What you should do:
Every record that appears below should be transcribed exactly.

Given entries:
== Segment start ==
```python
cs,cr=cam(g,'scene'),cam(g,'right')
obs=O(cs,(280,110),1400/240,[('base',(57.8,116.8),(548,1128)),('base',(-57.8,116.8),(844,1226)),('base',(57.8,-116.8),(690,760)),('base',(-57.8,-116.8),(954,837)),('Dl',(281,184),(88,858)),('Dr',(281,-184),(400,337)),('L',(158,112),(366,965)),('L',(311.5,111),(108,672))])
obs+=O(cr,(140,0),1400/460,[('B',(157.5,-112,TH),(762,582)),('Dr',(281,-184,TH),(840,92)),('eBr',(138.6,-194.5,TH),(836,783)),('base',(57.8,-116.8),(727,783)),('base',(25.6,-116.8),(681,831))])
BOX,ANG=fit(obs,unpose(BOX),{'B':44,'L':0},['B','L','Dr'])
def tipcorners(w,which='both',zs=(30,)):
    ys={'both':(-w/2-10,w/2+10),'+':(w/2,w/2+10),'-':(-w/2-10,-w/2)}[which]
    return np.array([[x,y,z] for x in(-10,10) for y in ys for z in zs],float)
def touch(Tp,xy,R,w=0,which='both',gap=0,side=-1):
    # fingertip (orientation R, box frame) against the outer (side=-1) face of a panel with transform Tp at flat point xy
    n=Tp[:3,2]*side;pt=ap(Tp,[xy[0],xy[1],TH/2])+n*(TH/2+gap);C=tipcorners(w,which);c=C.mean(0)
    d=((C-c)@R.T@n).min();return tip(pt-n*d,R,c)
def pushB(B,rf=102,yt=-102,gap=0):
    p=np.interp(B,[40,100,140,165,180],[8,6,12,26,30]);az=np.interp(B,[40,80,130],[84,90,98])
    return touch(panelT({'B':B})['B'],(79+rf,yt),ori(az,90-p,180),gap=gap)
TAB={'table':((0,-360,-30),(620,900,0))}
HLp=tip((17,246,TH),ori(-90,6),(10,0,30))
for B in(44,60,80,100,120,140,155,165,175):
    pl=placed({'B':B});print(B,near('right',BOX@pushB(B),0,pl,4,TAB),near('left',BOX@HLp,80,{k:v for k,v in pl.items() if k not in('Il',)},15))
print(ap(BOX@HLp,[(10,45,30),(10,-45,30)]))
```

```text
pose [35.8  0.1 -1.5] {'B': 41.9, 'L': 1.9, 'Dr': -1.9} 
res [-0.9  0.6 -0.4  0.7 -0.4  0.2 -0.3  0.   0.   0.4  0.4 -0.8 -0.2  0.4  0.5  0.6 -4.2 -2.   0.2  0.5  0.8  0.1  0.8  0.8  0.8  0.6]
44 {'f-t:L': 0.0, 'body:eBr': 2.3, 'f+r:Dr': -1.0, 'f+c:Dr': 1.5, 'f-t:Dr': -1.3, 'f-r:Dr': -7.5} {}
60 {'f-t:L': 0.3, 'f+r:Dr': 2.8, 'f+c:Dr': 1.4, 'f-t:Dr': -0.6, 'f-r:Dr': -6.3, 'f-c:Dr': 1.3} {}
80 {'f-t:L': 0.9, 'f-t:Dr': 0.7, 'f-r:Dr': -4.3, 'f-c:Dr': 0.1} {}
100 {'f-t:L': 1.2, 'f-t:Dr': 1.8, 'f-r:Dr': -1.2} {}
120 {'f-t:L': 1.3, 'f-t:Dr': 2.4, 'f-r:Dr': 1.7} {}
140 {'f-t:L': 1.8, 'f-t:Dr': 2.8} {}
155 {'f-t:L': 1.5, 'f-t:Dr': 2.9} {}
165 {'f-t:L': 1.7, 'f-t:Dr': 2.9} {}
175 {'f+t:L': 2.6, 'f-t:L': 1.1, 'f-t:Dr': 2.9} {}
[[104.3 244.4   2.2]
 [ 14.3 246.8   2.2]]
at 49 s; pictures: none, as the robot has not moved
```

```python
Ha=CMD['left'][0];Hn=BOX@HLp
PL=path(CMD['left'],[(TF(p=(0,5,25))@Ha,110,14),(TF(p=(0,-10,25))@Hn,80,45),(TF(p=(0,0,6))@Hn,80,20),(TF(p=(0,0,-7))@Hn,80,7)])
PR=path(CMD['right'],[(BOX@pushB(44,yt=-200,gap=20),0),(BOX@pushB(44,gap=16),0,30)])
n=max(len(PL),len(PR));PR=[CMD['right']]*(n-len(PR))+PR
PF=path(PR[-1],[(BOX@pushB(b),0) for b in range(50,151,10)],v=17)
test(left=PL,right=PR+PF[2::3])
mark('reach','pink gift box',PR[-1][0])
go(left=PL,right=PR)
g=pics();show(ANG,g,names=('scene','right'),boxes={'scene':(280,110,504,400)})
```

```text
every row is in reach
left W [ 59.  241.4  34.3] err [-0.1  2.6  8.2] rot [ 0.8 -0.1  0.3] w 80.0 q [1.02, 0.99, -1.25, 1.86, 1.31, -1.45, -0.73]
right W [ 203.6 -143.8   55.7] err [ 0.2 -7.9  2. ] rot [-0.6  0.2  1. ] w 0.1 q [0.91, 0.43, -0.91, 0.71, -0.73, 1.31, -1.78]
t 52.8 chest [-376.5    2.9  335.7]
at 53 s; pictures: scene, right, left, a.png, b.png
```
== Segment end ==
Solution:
```python
cs,cr=cam(g,'scene'),cam(g,'right')
obs=O(cs,(280,110),1400/240,[('base',(57.8,116.8),(548,1128)),('base',(-57.8,116.8),(844,1226)),('base',(57.8,-116.8),(690,760)),('base',(-57.8,-116.8),(954,837)),('Dl',(281,184),(88,858)),('Dr',(281,-184),(400,337)),('L',(158,112),(366,965)),('L',(311.5,111),(108,672))])
obs+=O(cr,(140,0),1400/460,[('B',(157.5,-112,TH),(762,582)),('Dr',(281,-184,TH),(840,92)),('eBr',(138.6,-194.5,TH),(836,783)),('base',(57.8,-116.8),(727,783)),('base',(25.6,-116.8),(681,831))])
BOX,ANG=fit(obs,unpose(BOX),{'B':44,'L':0},['B','L','Dr'])
def tipcorners(w,which='both',zs=(30,)):
    ys={'both':(-w/2-10,w/2+10),'+':(w/2,w/2+10),'-':(-w/2-10,-w/2)}[which]
    return np.array([[x,y,z] for x in(-10,10) for y in ys for z in zs],float)
def touch(Tp,xy,R,w=0,which='both',gap=0,side=-1):
    # fingertip (orientation R, box frame) against the outer (side=-1) face of a panel with transform Tp at flat point xy
    n=Tp[:3,2]*side;pt=ap(Tp,[xy[0],xy[1],TH/2])+n*(TH/2+gap);C=tipcorners(w,which);c=C.mean(0)
    d=((C-c)@R.T@n).min();return tip(pt-n*d,R,c)
def pushB(B,rf=102,yt=-102,gap=0):
    p=np.interp(B,[40,100,140,165,180],[8,6,12,26,30]);az=np.interp(B,[40,80,130],[84,90,98])
    return touch(panelT({'B':B})['B'],(79+rf,yt),ori(az,90-p,180),gap=gap)
TAB={'table':((0,-360,-30),(620,900,0))}
HLp=tip((17,246,TH),ori(-90,6),(10,0,30))
for B in(44,60,80,100,120,140,155,165,175):
    pl=placed({'B':B});print(B,near('right',BOX@pushB(B),0,pl,4,TAB),near('left',BOX@HLp,80,{k:v for k,v in pl.items() if k not in('Il',)},15))
print(ap(BOX@HLp,[(10,45,30),(10,-45,30)]))
```

```text
pose [35.8  0.1 -1.5] {'B': 41.9, 'L': 1.9, 'Dr': -1.9} 
res [-0.9  0.6 -0.4  0.7 -0.4  0.2 -0.3  0.   0.   0.4  0.4 -0.8 -0.2  0.4  0.5  0.6 -4.2 -2.   0.2  0.5  0.8  0.1  0.8  0.8  0.8  0.6]
44 {'f-t:L': 0.0, 'body:eBr': 2.3, 'f+r:Dr': -1.0, 'f+c:Dr': 1.5, 'f-t:Dr': -1.3, 'f-r:Dr': -7.5} {}
60 {'f-t:L': 0.3, 'f+r:Dr': 2.8, 'f+c:Dr': 1.4, 'f-t:Dr': -0.6, 'f-r:Dr': -6.3, 'f-c:Dr': 1.3} {}
80 {'f-t:L': 0.9, 'f-t:Dr': 0.7, 'f-r:Dr': -4.3, 'f-c:Dr': 0.1} {}
100 {'f-t:L': 1.2, 'f-t:Dr': 1.8, 'f-r:Dr': -1.2} {}
120 {'f-t:L': 1.3, 'f-t:Dr': 2.4, 'f-r:Dr': 1.7} {}
140 {'f-t:L': 1.8, 'f-t:Dr': 2.8} {}
155 {'f-t:L': 1.5, 'f-t:Dr': 2.9} {}
165 {'f-t:L': 1.7, 'f-t:Dr': 2.9} {}
175 {'f+t:L': 2.6, 'f-t:L': 1.1, 'f-t:Dr': 2.9} {}
[[104.3 244.4   2.2]
 [ 14.3 246.8   2.2]]
at 49 s; pictures: none, as the robot has not moved
```

```python
Ha=CMD['left'][0];Hn=BOX@HLp
PL=path(CMD['left'],[(TF(p=(0,5,25))@Ha,110,14),(TF(p=(0,-10,25))@Hn,80,45),(TF(p=(0,0,6))@Hn,80,20),(TF(p=(0,0,-7))@Hn,80,7)])
PR=path(CMD['right'],[(BOX@pushB(44,yt=-200,gap=20),0),(BOX@pushB(44,gap=16),0,30)])
n=max(len(PL),len(PR));PR=[CMD['right']]*(n-len(PR))+PR
PF=path(PR[-1],[(BOX@pushB(b),0) for b in range(50,151,10)],v=17)
test(left=PL,right=PR+PF[2::3])
mark('reach','pink gift box',PR[-1][0])
go(left=PL,right=PR)
g=pics();show(ANG,g,names=('scene','right'),boxes={'scene':(280,110,504,400)})
```

```text
every row is in reach
left W [ 59.  241.4  34.3] err [-0.1  2.6  8.2] rot [ 0.8 -0.1  0.3] w 80.0 q [1.02, 0.99, -1.25, 1.86, 1.31, -1.45, -0.73]
right W [ 203.6 -143.8   55.7] err [ 0.2 -7.9  2. ] rot [-0.6  0.2  1. ] w 0.1 q [0.91, 0.43, -0.91, 0.71, -0.73, 1.31, -1.78]
t 52.8 chest [-376.5    2.9  335.7]
at 53 s; pictures: scene, right, left, a.png, b.png
```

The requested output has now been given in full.